Ad Astra

Tuve muchos nombres que ya nadie recuerda

Belén Gopegui en Rebelión publica un artículo que me ha gustado y del que saco aquí una frase:

– ¿Entonces, qué es lo que se podría escribir ahora?

Mi pregunta es ¿cómo decir que la carta está a la vista sin señalarla, cómo explicar el efecto de lo inadvertido sin, al explicarlo, volverlo ya advertido, diferente?
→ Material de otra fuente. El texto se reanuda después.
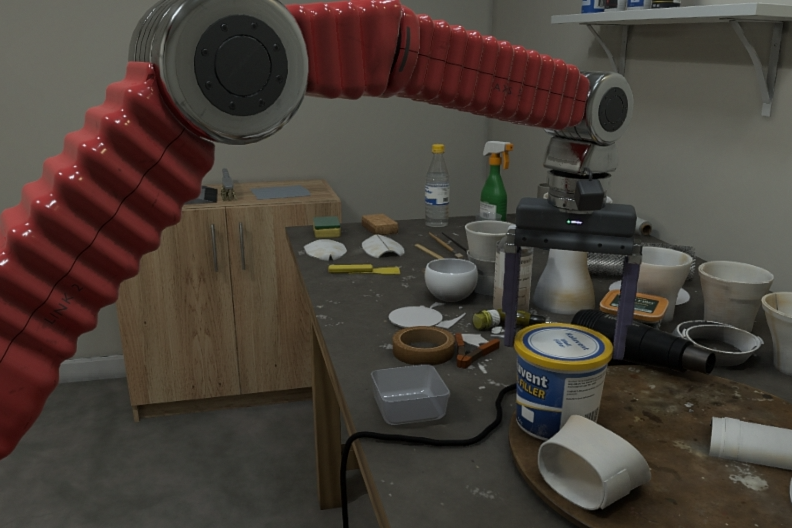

Lo que a la hora de escribir sería: ¿Cómo contar que estamos siendo contados, que no nos pertenecemos, sin que esta historia también nos la cuenten de antemano?
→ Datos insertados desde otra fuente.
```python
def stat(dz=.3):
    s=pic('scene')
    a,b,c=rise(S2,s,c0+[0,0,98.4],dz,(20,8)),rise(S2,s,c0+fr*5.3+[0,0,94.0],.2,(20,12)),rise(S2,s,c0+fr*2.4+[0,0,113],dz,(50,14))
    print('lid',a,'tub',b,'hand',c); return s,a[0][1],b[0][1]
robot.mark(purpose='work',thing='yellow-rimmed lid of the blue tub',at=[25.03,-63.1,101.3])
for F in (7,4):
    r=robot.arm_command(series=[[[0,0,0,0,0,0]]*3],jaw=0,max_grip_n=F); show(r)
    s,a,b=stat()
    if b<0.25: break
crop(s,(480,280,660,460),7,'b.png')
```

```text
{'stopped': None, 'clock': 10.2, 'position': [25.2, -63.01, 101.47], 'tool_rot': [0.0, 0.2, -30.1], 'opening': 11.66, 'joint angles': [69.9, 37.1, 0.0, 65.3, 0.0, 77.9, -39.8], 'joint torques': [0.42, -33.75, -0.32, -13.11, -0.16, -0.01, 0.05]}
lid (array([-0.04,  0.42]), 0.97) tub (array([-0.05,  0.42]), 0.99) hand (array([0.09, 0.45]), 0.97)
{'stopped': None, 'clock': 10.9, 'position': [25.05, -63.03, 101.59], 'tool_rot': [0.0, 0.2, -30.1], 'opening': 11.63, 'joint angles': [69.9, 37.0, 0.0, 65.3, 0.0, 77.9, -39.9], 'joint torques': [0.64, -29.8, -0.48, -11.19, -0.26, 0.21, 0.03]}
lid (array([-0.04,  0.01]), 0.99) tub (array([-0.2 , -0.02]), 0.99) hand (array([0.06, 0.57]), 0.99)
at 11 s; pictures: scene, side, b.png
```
Esa imposibilidad de hablar del cambio sin prevenir al sistema (y que el cambio se vea frenado) me ha parecido como un corolario bien traído de Theodor Adorno y su visión de la estética revoluciaria, que ya hemos vinculado a la banalidad.
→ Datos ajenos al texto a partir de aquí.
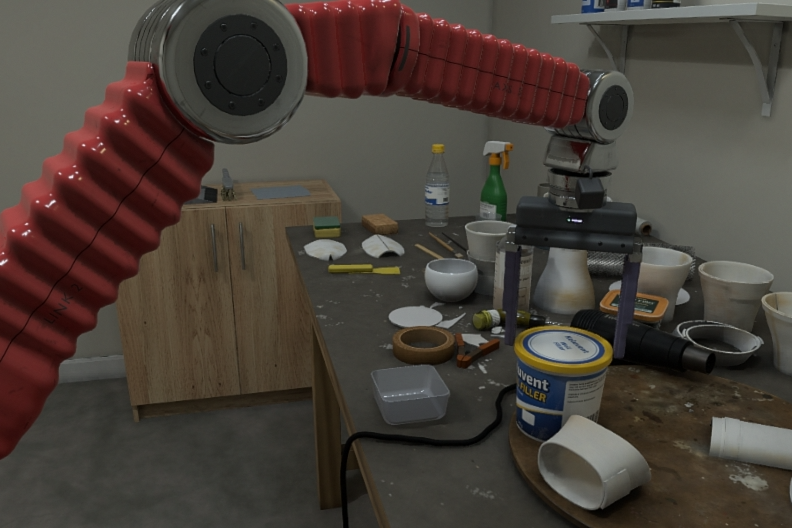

Recoge Aleix Cabarrocas en su blog la última pretensión culturalista de El País que me sirve para recordar en comentarios lo mucho que odio las flashmobs y la banalidad que portan, algo sobre lo que él mismo posteó y a lo que estaba respondiendo allí con una frase de una lectura sobre Theodor Adorno («las corrientes vanguardistas de instituciones estéticamente vanguardistas son tan ilusorias como la creencia de que son revolucionarias») a la que llegué hoy gracias a un sugerente comentario de British Lover en un post de Gonzalo Martín. Ese último comentario se convirtió en post.